Napoli-Atalanta 0-0. La qualificazione si decide nella gara di ritorno

Reti inviolate allo Stadio Diego Armando Maradona, con il Napoli che ha eretto un muro davanti a Ospina (tra i migliori in campo) mentre l’Atalanta non si è affatto risparmiata ma poteva fare meglio. Nel ritorno le due formazioni dovranno per forza osare per conquistare la finale

NAPOLI (3-4-3): Ospina; Manolas, Maksimovic, Koulibaly; Di Lorenzo, Demme (21′ s.t. Elmas), Bakayoko, Hysaj; Politano (21′ s.t. Petagna), Lozano (37′ s.t. Osimhen), Insigne (24′ s.t. Zielinski). All. Gattuso.

ATALANTA (3-4-1-2): Gollini; Toloi, Romero, Djimsiti; Maehle, Freuler, De Roon, Gosens; Pessina (28′ s.t. Pasalic); Muriel (28′ s.t. Ilicic), Zapata (35′ s.t. Lammers). All. Gasperini.

ARBITRO: Fabbri di Ravenna

Termina 0-0 la semifinale di andata di Coppa Italia tra Napoli e Atalanta. Si deciderà tutto a Bergamo nella gara di ritorno, 90 minuti che diranno chi andrà in finale a sfidare una tra Inter e Juve. Gli Azzurri hanno pensato soprattutto a non prendere gol con un vero e proprio catenaccio. Atteggiamento iperdifensivo quindi, con l’Atalanta a fare la gara e il Napoli rintanato nella propria metà campo. La Dea è stata pericolosa in diverse occasioni, almeno tre quelle nitide sulle quali Ospina è dovuto intervenire. La sensazione è che i bergamaschi se la sarebbero potuta giocare meglio, con il senno di poi Ilicic dal primo minuto avrebbe potuto creare molte più difficoltà a Insigne e compagni. L’atteggiamento del Napoli però in parte delude, perché va bene il catenaccio per non prendere gol, ma a quel punto devi fare anche il contropiede. Non puoi solo difendere senza mai provare a colpire.

La formazione di Gattuso scende in campo con una inedita difesa a tre, in parte già intravista nel finale della gara di campionato con il Parma, quando i ducali avevano messo sotto il Napoli e davano la sensazione di poter pareggiare la gara (poi vinta dagli Azzurri per 2-0, ndr). In mediana oltre a Demme e Bakayoko ci sono gli esterni Di Lorenzo e Hysaj pronti ad abbassarsi in fase di non possesso. In attacco Politano e Insigne a supporto di Lozano punta centrale. L’Atalanta invece scende in campo con il solito modulo 3-4-1-2, non c’è Ilicic dai primi minuti. Lo sloveno entrerà in campo solo nel finale del secondo tempo, creando più di qualche preoccupazione alla retroguardia degli Azzurri.

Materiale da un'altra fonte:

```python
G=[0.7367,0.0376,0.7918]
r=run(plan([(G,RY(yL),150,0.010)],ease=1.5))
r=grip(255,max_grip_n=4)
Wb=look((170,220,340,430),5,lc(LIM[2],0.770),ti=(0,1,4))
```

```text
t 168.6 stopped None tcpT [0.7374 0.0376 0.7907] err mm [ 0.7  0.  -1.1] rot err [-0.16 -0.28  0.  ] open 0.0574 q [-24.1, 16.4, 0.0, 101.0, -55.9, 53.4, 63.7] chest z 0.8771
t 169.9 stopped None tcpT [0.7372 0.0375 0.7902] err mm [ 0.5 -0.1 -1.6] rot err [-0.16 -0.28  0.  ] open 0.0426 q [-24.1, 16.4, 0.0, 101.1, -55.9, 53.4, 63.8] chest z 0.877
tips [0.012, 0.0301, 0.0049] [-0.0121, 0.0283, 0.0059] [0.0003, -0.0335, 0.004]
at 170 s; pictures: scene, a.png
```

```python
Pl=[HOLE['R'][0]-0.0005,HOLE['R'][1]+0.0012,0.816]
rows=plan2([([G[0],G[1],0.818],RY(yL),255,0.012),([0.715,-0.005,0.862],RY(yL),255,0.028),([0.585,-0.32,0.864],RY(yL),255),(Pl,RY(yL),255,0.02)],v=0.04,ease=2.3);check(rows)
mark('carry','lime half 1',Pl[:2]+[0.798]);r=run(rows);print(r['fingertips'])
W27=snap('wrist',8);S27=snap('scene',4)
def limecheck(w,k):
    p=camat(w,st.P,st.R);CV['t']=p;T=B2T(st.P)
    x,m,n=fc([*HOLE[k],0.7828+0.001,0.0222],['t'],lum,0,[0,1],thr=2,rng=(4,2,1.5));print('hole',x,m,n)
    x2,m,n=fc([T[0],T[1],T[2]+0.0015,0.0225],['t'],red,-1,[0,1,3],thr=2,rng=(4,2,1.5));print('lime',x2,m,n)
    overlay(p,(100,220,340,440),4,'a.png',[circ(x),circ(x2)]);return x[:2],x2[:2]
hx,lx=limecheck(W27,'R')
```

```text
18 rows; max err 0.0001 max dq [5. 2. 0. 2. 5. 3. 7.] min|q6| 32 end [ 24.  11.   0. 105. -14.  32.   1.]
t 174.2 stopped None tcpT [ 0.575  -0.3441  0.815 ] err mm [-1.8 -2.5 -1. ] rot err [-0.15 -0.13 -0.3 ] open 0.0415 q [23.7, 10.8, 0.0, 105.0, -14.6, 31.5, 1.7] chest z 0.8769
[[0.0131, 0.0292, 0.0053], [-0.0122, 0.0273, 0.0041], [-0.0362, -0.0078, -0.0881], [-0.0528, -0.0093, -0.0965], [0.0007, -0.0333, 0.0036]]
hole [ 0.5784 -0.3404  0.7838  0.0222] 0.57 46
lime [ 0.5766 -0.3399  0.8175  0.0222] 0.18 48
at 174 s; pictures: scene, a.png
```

La formazione di Gattuso fatica a costruire e si rende pericolosa solo una volta nella prima frazione di gioco con un tiro dalla distanza di Lorenzo Insigne, il portiere dell’Atalanta si rifugia in angolo. L’Atalanta risponde con Muriel su calcio di punizione, Ospina salva. Poco dopo l’estremo difensore del Napoli deve ripetersi su Pessina, lanciato in profondita da Muriel. La Dea ha l’occasione forse migliore con Toloi, conclusione fuori dai pali da parte del difensore. nel finale di primo tempo si rivede il Napoli in attacco, ci prova Demme ma il suo diagonale è deviato in angolo.

Nella ripresa lo spartito non cambia, con l’Atalanta ancora a fare la partita. Ospina è costretto a salvare prima su Muriel e poi su Zapata. Gli Azzurri perdono Demme, costretto a uscire dal campo dopo una forte pallonata alla testa. Gattuso inserisce Elmas al suo posto e Petagna (esce Politano) al centro dell’attacco. Poi entra Zielinski al posto di Insigne. Nell’Atalanta Gasperini fa entrare Ilicic, che inizia subito a creare qualche grattacapo agli Azzurri. Dopo Petagna neanche la carta Osimhen è utile a far salire la formazione di Gattuso, che è costretta fino alla fine a difendersi dagli attacchi della Dea. Finisce 0-0, qualificazione in bilico che si deciderà nel ritorno a Bergamo.